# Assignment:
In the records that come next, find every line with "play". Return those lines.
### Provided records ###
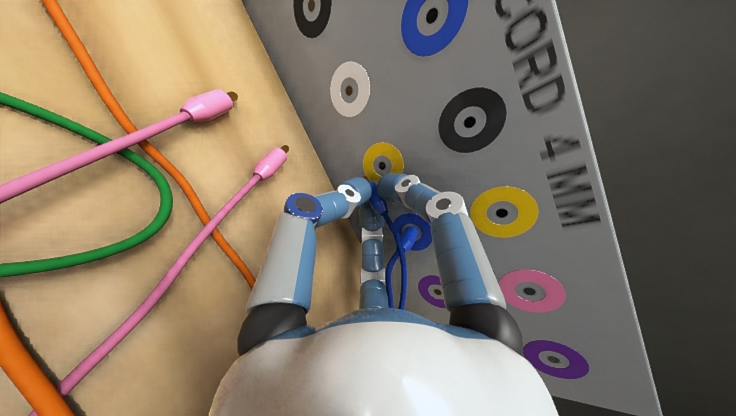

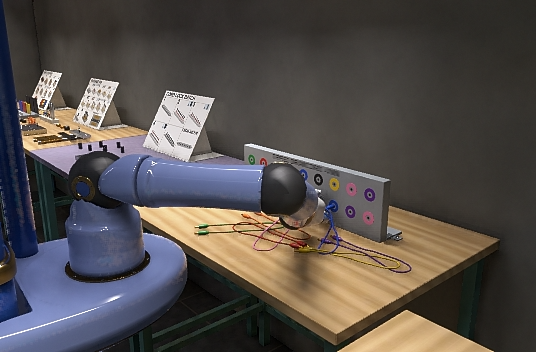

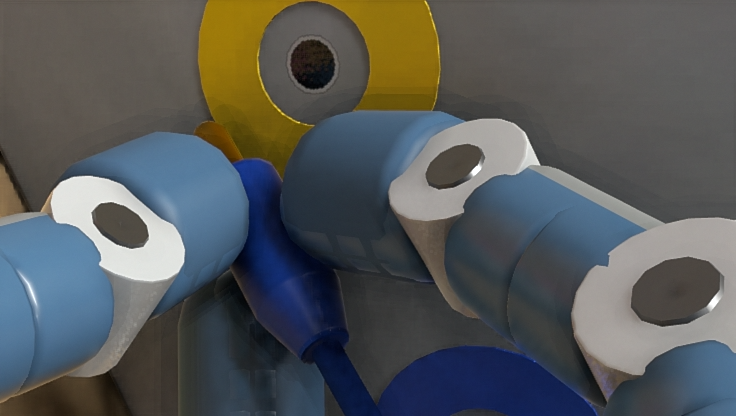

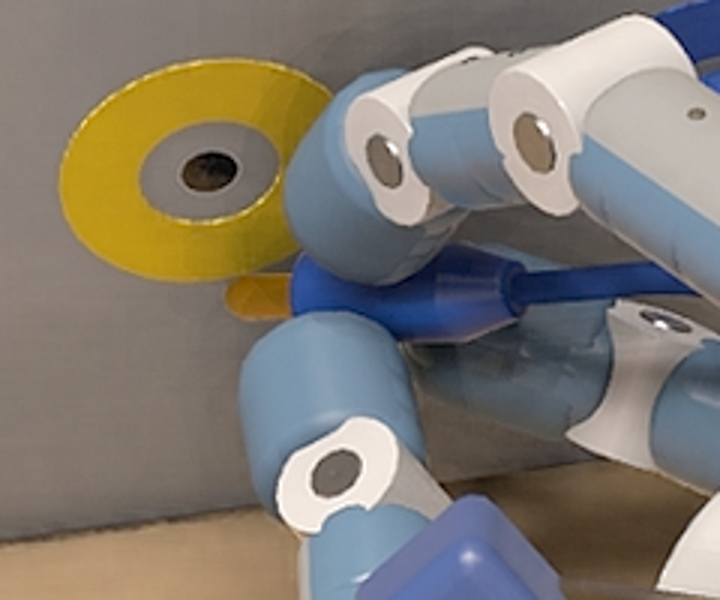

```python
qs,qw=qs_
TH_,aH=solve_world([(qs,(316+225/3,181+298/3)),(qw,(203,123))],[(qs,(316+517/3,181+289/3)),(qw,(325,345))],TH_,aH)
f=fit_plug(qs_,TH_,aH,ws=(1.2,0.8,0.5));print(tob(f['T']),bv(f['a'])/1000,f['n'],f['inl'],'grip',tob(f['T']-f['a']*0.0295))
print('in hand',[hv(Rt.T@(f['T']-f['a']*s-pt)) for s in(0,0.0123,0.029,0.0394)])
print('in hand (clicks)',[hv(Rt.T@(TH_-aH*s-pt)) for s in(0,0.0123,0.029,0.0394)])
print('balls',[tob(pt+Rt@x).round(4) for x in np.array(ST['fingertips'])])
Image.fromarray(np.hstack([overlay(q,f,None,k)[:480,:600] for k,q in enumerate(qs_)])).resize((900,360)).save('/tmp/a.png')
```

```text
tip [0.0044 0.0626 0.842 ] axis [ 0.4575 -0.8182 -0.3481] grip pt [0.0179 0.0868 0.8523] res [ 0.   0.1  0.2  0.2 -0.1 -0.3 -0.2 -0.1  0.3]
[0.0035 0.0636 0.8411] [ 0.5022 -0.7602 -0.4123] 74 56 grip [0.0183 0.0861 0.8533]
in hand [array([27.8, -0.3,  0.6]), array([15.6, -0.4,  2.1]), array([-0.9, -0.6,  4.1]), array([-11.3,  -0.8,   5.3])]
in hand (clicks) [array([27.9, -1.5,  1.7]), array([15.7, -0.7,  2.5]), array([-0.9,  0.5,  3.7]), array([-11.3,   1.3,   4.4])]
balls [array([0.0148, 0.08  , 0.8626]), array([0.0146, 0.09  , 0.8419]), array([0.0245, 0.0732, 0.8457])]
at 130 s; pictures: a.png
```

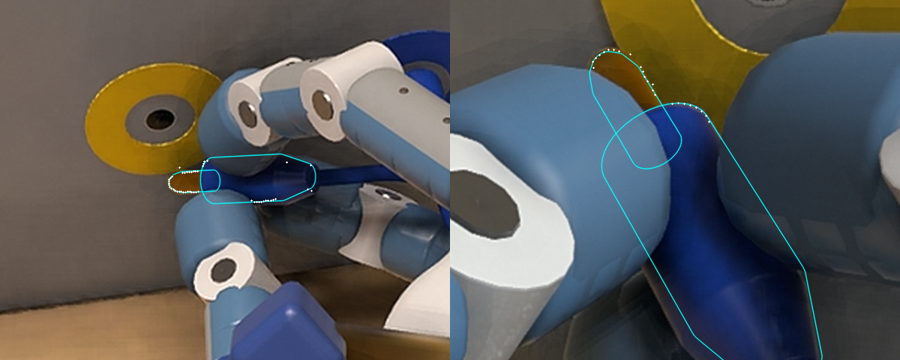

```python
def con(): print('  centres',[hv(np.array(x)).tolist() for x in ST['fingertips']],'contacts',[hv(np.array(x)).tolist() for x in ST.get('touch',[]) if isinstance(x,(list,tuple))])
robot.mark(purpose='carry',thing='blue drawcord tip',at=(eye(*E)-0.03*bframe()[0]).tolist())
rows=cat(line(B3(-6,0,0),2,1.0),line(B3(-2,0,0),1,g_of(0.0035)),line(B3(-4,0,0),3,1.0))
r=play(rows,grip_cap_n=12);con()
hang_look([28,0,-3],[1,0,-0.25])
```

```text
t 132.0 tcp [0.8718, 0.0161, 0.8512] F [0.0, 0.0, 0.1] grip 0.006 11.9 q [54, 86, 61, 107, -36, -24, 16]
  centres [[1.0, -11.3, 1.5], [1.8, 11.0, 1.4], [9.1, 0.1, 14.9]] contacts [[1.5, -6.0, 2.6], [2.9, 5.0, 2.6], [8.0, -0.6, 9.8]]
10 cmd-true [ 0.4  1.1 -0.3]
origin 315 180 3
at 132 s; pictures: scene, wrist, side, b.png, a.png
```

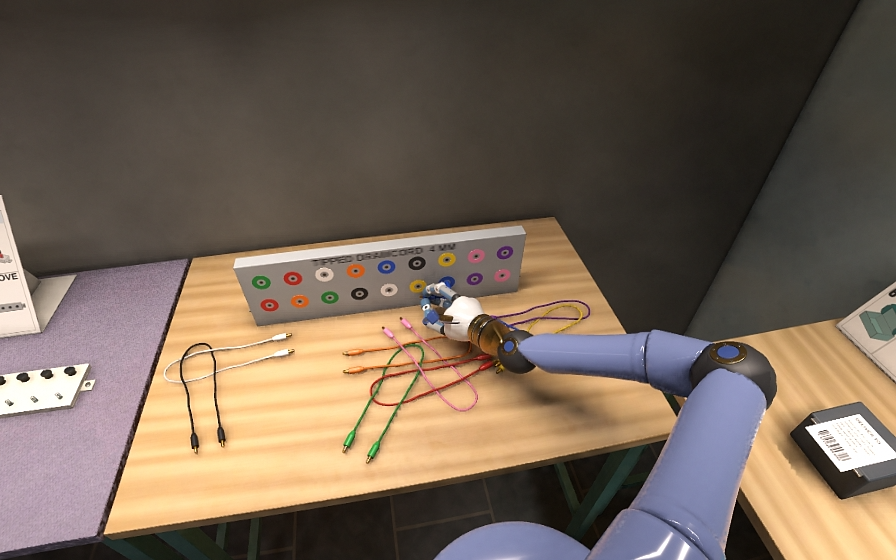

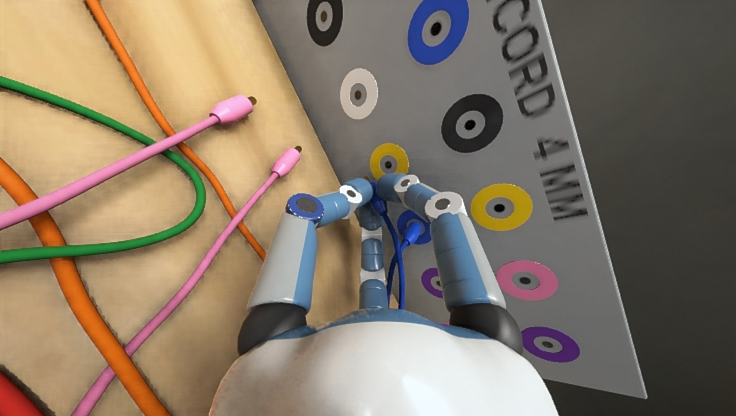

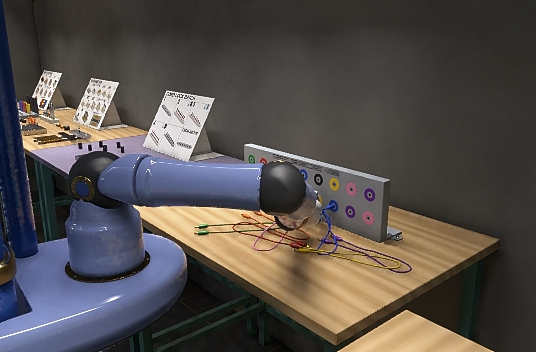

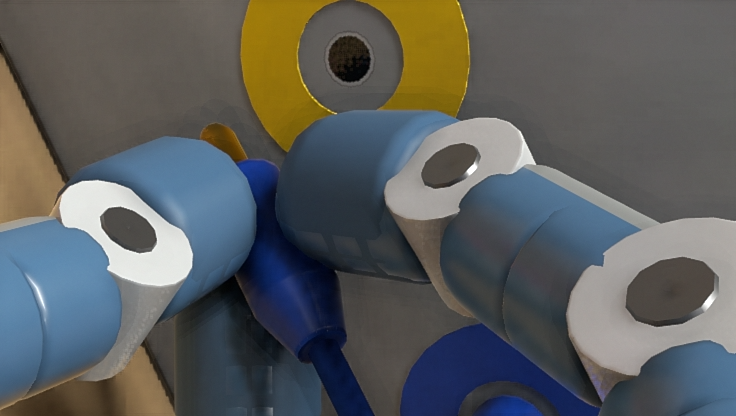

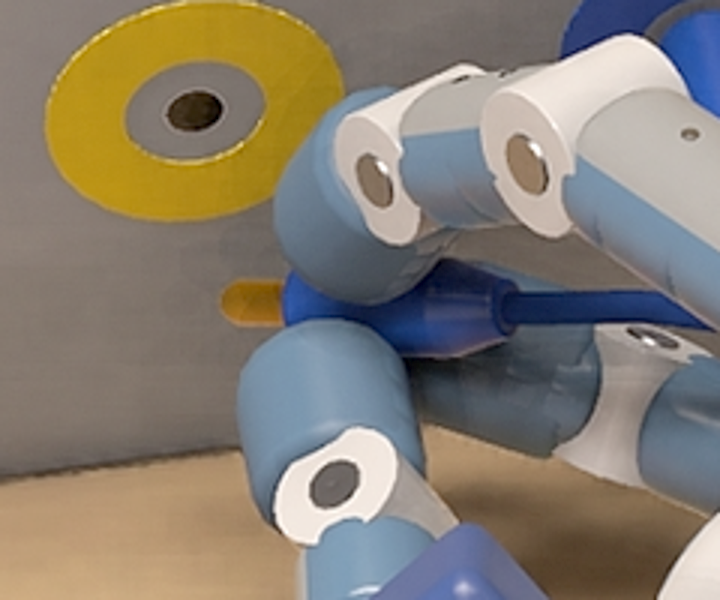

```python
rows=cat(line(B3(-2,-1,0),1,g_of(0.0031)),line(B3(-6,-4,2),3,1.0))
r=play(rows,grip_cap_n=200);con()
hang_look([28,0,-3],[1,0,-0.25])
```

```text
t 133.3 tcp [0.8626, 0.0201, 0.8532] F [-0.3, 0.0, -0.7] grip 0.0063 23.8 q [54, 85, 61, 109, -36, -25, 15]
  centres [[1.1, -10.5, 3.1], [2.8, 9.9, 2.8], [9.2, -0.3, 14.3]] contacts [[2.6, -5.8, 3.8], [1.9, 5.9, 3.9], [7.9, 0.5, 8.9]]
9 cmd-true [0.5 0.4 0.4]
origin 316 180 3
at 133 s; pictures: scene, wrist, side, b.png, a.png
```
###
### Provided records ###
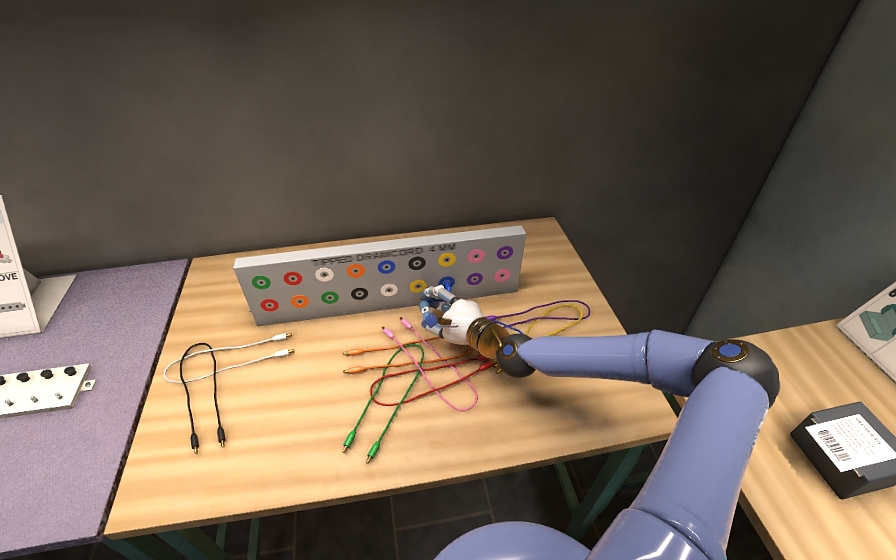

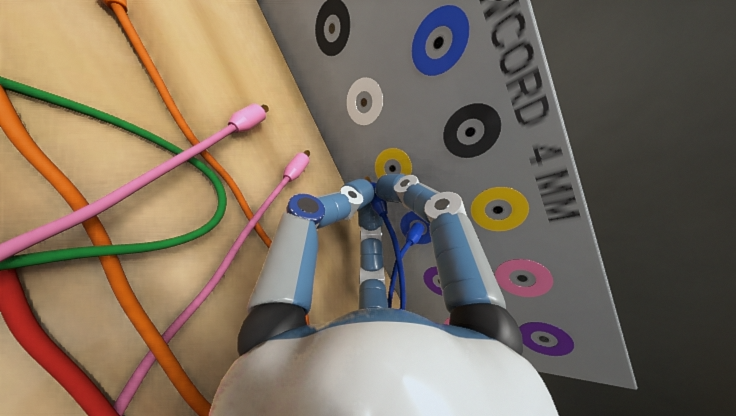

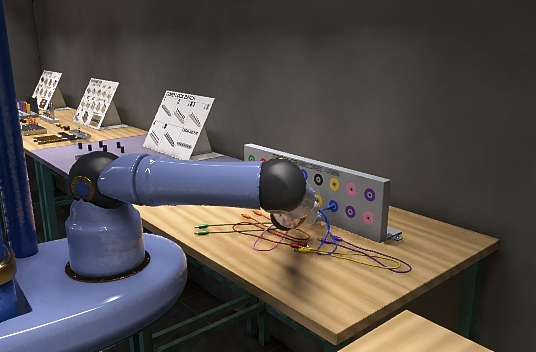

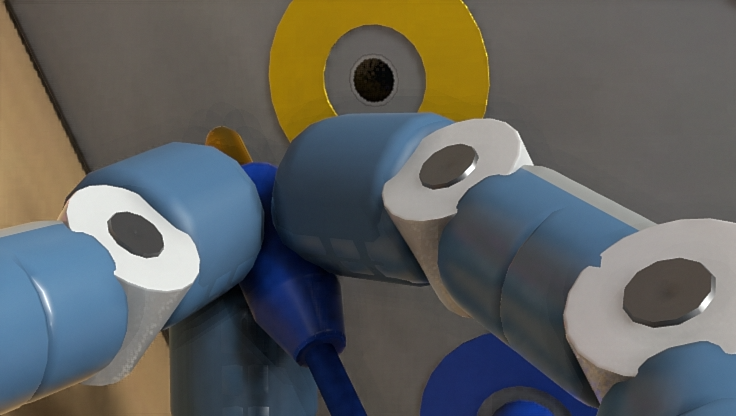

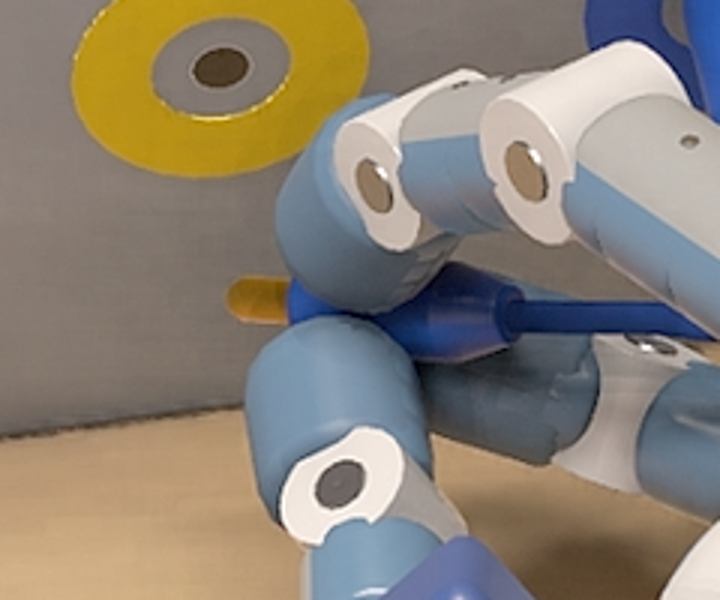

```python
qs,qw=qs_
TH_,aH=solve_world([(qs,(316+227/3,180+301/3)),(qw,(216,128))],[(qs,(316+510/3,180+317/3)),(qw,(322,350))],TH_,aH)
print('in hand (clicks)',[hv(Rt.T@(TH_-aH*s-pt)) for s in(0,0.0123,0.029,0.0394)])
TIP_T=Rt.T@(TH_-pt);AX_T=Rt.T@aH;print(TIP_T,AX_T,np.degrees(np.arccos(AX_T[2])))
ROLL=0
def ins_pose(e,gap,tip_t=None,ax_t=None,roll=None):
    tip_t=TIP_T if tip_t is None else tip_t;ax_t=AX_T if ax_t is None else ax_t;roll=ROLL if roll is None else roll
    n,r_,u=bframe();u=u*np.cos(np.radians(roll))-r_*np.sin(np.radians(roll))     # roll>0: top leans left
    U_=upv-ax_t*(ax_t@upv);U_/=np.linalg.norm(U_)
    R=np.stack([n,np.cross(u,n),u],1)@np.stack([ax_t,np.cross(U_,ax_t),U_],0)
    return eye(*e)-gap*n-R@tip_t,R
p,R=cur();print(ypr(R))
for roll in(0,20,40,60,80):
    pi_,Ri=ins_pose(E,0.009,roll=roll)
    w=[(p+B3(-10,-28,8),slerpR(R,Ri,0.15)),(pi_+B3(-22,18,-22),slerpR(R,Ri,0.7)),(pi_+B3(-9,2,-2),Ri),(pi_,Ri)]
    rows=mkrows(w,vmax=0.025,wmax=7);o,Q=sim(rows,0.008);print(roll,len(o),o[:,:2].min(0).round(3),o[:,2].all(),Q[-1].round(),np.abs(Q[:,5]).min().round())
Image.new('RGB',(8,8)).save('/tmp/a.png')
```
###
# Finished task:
r=play(rows,grip_cap_n=12);con()
r=play(rows,grip_cap_n=200);con()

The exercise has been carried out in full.